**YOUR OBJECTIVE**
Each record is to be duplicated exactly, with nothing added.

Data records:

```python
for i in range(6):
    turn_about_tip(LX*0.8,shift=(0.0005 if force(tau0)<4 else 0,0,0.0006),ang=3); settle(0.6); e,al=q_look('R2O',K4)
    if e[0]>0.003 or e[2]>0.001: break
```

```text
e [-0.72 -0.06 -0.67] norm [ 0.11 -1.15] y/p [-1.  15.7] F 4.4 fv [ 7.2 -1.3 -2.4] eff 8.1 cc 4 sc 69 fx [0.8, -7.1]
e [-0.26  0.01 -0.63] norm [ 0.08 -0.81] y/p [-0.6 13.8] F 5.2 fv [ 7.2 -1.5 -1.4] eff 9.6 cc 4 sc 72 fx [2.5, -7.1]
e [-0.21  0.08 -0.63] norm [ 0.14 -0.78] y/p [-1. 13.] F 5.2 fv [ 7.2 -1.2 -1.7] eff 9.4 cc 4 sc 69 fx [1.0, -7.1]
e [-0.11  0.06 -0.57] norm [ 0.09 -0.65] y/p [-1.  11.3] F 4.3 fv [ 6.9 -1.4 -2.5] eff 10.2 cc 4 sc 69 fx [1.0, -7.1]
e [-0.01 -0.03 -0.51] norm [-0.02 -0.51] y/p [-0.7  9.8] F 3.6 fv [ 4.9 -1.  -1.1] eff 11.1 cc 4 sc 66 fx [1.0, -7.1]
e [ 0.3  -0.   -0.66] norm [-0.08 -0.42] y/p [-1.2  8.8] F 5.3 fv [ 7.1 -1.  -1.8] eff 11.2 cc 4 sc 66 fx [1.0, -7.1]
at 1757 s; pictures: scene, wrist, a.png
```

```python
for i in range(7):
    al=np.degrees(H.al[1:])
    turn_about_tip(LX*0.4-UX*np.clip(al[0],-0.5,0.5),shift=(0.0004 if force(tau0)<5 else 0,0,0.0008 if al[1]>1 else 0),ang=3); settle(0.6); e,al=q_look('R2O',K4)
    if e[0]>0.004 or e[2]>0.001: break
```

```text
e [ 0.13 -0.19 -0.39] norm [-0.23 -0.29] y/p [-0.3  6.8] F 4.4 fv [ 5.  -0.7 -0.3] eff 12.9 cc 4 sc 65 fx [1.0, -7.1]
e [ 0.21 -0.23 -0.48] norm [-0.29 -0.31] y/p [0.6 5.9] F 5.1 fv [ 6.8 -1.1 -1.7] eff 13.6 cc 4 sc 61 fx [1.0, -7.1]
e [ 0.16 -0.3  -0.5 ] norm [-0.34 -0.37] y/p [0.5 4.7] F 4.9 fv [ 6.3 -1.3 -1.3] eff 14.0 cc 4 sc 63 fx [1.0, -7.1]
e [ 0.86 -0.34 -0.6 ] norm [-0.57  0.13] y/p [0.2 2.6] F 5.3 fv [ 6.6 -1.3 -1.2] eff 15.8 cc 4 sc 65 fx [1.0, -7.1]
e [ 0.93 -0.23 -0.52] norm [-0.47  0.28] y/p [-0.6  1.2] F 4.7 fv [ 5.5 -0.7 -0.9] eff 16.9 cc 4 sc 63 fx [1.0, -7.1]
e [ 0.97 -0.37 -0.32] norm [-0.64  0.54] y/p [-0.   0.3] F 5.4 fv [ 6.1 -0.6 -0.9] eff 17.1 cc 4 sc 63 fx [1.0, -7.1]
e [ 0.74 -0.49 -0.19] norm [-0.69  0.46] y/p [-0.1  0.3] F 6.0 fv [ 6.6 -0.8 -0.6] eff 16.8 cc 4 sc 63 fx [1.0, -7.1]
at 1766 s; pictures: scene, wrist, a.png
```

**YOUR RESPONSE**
```python
for i in range(6):
    turn_about_tip(LX*0.8,shift=(0.0005 if force(tau0)<4 else 0,0,0.0006),ang=3); settle(0.6); e,al=q_look('R2O',K4)
    if e[0]>0.003 or e[2]>0.001: break
```

```text
e [-0.72 -0.06 -0.67] norm [ 0.11 -1.15] y/p [-1.  15.7] F 4.4 fv [ 7.2 -1.3 -2.4] eff 8.1 cc 4 sc 69 fx [0.8, -7.1]
e [-0.26  0.01 -0.63] norm [ 0.08 -0.81] y/p [-0.6 13.8] F 5.2 fv [ 7.2 -1.5 -1.4] eff 9.6 cc 4 sc 72 fx [2.5, -7.1]
e [-0.21  0.08 -0.63] norm [ 0.14 -0.78] y/p [-1. 13.] F 5.2 fv [ 7.2 -1.2 -1.7] eff 9.4 cc 4 sc 69 fx [1.0, -7.1]
e [-0.11  0.06 -0.57] norm [ 0.09 -0.65] y/p [-1.  11.3] F 4.3 fv [ 6.9 -1.4 -2.5] eff 10.2 cc 4 sc 69 fx [1.0, -7.1]
e [-0.01 -0.03 -0.51] norm [-0.02 -0.51] y/p [-0.7  9.8] F 3.6 fv [ 4.9 -1.  -1.1] eff 11.1 cc 4 sc 66 fx [1.0, -7.1]
e [ 0.3  -0.   -0.66] norm [-0.08 -0.42] y/p [-1.2  8.8] F 5.3 fv [ 7.1 -1.  -1.8] eff 11.2 cc 4 sc 66 fx [1.0, -7.1]
at 1757 s; pictures: scene, wrist, a.png
```

```python
for i in range(7):
    al=np.degrees(H.al[1:])
    turn_about_tip(LX*0.4-UX*np.clip(al[0],-0.5,0.5),shift=(0.0004 if force(tau0)<5 else 0,0,0.0008 if al[1]>1 else 0),ang=3); settle(0.6); e,al=q_look('R2O',K4)
    if e[0]>0.004 or e[2]>0.001: break
```

```text
e [ 0.13 -0.19 -0.39] norm [-0.23 -0.29] y/p [-0.3  6.8] F 4.4 fv [ 5.  -0.7 -0.3] eff 12.9 cc 4 sc 65 fx [1.0, -7.1]
e [ 0.21 -0.23 -0.48] norm [-0.29 -0.31] y/p [0.6 5.9] F 5.1 fv [ 6.8 -1.1 -1.7] eff 13.6 cc 4 sc 61 fx [1.0, -7.1]
e [ 0.16 -0.3  -0.5 ] norm [-0.34 -0.37] y/p [0.5 4.7] F 4.9 fv [ 6.3 -1.3 -1.3] eff 14.0 cc 4 sc 63 fx [1.0, -7.1]
e [ 0.86 -0.34 -0.6 ] norm [-0.57  0.13] y/p [0.2 2.6] F 5.3 fv [ 6.6 -1.3 -1.2] eff 15.8 cc 4 sc 65 fx [1.0, -7.1]
e [ 0.93 -0.23 -0.52] norm [-0.47  0.28] y/p [-0.6  1.2] F 4.7 fv [ 5.5 -0.7 -0.9] eff 16.9 cc 4 sc 63 fx [1.0, -7.1]
e [ 0.97 -0.37 -0.32] norm [-0.64  0.54] y/p [-0.   0.3] F 5.4 fv [ 6.1 -0.6 -0.9] eff 17.1 cc 4 sc 63 fx [1.0, -7.1]
e [ 0.74 -0.49 -0.19] norm [-0.69  0.46] y/p [-0.1  0.3] F 6.0 fv [ 6.6 -0.8 -0.6] eff 16.8 cc 4 sc 63 fx [1.0, -7.1]
at 1766 s; pictures: scene, wrist, a.png
```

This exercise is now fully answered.